The protest is denied.[6]

Susan A. Poling
General Counsel



[1] Proposals could receive a performance confidence rating of substantial confidence, satisfactory confidence, limited confidence, no confidence, or unknown confidence (neutral). Id. at 73.

[2] ATS also challenged Delta’s past performance confidence rating. The Air Force addressed these allegations in its report, but ATS failed to rebut or otherwise substantively address the agency’s arguments in its comments. See Legal Memorandum at 15-18, Contracting Officer’s Statement at 15-17; see generally Protester’s Comments. We conclude that ATS abandoned this protest ground and it will not be considered further. IntegriGuard, LLC d/b/a HMS Federal--Protest and Recon., B-407691.3, B-407691.4, Sep. 30, 2013, 2013 CPD ¶ 241 at 4.

[3] In fact, various questions were answered by the agency relevant to the staffing plan requirement, such as questions regarding key personnel requirements, resume submission requirements, and whether offerors could bid labor categories not listed in the incorporated collective bargaining agreement or the federal equivalent chart associated with FAR § 52.222-42. Id. at 246, 248, 253-54. Our review of the agency’s responses to these questions clearly supports the agency’s position that proposed staffing was to be done based on meeting the minimum requirements set forth in the PWS, and not based on agency-directed staffing.

[4] The second sentence of PWS § 1.4.4.3 states the purpose of this requirement as, “an employee must be available during duty hours, after duty hours, or in emergency situations, who can access SECRET documents.” RFP at 268.

[5] Further undercutting ATS’s argument is that PWS § 1.2.1.1 only requires the contractor to be familiar with AFCSM 21-series manuals. It does not incorporate any specific requirements of these manuals or specifically mention AFCSM 21-556.

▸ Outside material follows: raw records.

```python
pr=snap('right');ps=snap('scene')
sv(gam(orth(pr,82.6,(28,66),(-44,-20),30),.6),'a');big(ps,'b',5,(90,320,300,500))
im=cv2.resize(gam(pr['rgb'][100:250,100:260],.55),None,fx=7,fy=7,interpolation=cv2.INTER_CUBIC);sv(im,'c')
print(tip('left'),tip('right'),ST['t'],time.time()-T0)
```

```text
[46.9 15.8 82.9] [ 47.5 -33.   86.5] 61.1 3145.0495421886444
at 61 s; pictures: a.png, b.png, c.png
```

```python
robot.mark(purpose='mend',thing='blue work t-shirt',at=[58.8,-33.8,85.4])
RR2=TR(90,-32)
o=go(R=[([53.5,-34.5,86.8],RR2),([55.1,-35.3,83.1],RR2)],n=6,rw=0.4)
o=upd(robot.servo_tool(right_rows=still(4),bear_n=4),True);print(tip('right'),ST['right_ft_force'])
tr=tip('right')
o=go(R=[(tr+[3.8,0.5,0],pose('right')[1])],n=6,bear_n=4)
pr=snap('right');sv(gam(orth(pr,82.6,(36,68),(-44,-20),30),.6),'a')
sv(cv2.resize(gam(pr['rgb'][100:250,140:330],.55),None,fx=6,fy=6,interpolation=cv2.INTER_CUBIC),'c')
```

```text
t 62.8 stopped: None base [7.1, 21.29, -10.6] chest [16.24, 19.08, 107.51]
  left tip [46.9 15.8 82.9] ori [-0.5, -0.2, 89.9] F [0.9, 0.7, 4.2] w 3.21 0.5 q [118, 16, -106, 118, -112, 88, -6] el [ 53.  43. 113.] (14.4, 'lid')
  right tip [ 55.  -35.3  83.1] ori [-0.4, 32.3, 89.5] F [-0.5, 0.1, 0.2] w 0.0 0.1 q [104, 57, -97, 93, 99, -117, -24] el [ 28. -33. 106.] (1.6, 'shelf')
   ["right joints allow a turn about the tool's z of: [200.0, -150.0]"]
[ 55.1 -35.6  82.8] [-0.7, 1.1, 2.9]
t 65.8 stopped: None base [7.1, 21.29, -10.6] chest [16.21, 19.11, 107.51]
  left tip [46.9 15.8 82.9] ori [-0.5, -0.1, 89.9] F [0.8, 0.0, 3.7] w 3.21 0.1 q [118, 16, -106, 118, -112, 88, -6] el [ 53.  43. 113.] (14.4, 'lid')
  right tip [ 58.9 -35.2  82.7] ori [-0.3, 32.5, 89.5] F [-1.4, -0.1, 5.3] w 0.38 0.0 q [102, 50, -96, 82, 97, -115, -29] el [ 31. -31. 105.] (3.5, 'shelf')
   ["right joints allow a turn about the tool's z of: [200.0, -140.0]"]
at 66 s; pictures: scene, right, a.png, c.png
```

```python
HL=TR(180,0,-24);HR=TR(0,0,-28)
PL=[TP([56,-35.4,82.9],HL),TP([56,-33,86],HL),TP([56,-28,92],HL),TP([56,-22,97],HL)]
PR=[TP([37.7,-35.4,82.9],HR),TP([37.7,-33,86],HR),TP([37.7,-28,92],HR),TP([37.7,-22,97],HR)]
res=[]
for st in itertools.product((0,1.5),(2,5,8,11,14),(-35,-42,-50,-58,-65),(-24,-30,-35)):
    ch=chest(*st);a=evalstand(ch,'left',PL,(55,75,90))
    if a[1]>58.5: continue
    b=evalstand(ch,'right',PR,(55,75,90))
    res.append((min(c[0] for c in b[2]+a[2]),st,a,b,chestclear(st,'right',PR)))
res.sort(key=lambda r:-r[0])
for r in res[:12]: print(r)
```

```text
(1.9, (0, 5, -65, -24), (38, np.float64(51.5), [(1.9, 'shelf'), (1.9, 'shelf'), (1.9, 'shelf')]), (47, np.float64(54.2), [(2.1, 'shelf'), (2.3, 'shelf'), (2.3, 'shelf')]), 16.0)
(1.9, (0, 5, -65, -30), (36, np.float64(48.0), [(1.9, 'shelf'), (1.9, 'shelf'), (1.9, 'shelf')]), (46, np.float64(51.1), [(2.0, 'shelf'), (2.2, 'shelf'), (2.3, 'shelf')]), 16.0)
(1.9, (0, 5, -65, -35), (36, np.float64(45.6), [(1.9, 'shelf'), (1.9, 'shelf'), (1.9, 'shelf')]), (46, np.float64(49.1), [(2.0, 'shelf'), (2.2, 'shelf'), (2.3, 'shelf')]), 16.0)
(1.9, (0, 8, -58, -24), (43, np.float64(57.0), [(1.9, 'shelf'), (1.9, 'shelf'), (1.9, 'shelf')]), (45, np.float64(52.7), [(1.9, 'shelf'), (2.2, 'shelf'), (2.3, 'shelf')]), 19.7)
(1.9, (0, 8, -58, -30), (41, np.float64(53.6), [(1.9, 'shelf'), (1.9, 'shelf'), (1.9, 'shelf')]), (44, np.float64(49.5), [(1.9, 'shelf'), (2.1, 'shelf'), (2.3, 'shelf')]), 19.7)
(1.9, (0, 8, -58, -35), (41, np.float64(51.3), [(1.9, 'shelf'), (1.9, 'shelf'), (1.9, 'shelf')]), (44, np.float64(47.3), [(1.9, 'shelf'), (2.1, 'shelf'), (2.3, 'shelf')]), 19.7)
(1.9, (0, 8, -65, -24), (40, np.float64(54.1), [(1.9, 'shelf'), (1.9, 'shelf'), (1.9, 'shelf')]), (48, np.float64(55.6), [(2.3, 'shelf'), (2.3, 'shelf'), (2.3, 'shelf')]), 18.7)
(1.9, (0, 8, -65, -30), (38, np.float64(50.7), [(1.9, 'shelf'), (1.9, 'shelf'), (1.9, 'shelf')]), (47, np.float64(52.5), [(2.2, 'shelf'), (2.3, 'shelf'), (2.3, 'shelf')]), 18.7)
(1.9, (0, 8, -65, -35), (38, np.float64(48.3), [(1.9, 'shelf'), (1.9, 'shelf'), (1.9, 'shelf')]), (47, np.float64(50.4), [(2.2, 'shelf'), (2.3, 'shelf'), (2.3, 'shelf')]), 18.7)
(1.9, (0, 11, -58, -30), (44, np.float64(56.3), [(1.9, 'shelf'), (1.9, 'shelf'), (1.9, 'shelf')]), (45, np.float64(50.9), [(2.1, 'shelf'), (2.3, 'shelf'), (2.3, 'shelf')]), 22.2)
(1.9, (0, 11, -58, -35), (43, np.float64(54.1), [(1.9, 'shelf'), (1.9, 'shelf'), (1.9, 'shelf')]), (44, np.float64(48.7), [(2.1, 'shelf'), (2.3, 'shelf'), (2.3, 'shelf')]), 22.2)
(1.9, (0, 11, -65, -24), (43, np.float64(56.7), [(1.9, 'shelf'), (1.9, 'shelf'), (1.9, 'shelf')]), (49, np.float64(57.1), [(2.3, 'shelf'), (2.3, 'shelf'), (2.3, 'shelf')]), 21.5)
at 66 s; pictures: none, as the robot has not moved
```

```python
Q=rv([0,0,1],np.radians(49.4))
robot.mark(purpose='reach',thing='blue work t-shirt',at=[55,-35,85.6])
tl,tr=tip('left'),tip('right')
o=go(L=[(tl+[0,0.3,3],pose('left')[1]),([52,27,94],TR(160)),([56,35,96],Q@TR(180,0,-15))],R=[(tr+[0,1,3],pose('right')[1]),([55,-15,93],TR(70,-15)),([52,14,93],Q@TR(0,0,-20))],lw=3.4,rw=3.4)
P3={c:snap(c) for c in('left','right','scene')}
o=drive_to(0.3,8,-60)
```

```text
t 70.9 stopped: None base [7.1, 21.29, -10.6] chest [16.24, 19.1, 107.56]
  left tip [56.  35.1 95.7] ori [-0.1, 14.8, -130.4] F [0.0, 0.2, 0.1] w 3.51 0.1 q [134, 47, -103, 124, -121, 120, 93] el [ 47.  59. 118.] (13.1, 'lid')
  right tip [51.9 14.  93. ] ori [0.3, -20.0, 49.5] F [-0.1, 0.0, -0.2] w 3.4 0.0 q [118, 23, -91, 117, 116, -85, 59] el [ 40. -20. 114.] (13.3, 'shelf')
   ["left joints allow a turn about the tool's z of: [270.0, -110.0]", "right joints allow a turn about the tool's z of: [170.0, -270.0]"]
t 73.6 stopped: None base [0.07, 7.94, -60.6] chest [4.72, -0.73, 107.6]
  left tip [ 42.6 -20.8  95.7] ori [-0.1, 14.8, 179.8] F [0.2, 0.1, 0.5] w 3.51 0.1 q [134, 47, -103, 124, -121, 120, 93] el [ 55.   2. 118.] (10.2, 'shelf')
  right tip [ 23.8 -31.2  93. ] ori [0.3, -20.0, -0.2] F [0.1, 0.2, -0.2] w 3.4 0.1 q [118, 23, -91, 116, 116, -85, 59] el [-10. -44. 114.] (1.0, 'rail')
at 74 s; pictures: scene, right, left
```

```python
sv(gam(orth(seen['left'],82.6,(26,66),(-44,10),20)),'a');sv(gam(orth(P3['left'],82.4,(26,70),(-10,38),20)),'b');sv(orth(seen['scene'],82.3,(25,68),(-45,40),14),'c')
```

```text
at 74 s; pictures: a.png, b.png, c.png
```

[6] We have considered ATS’ supplemental protest grounds and find each to be without merit. For example, ATS argues that the agency improperly “spoon fed” Delta during discussions and conducted unequal discussions by informing the awardee about its deficiencies during discussions but only informing ATS that its price was higher than the government estimate. We note that there is nothing improper about “spoon feeding” an offeror during discussions, so long as there is no disparate or unequal spoon feeding. See FAR § 15.306(d)-(e) (detailing the scope, including limitations, on discussions). Moreover, since ATS’ proposal was found technically acceptable after the initial evaluation, there was nothing to discuss with ATS with respect to this aspect of the firm’s proposal.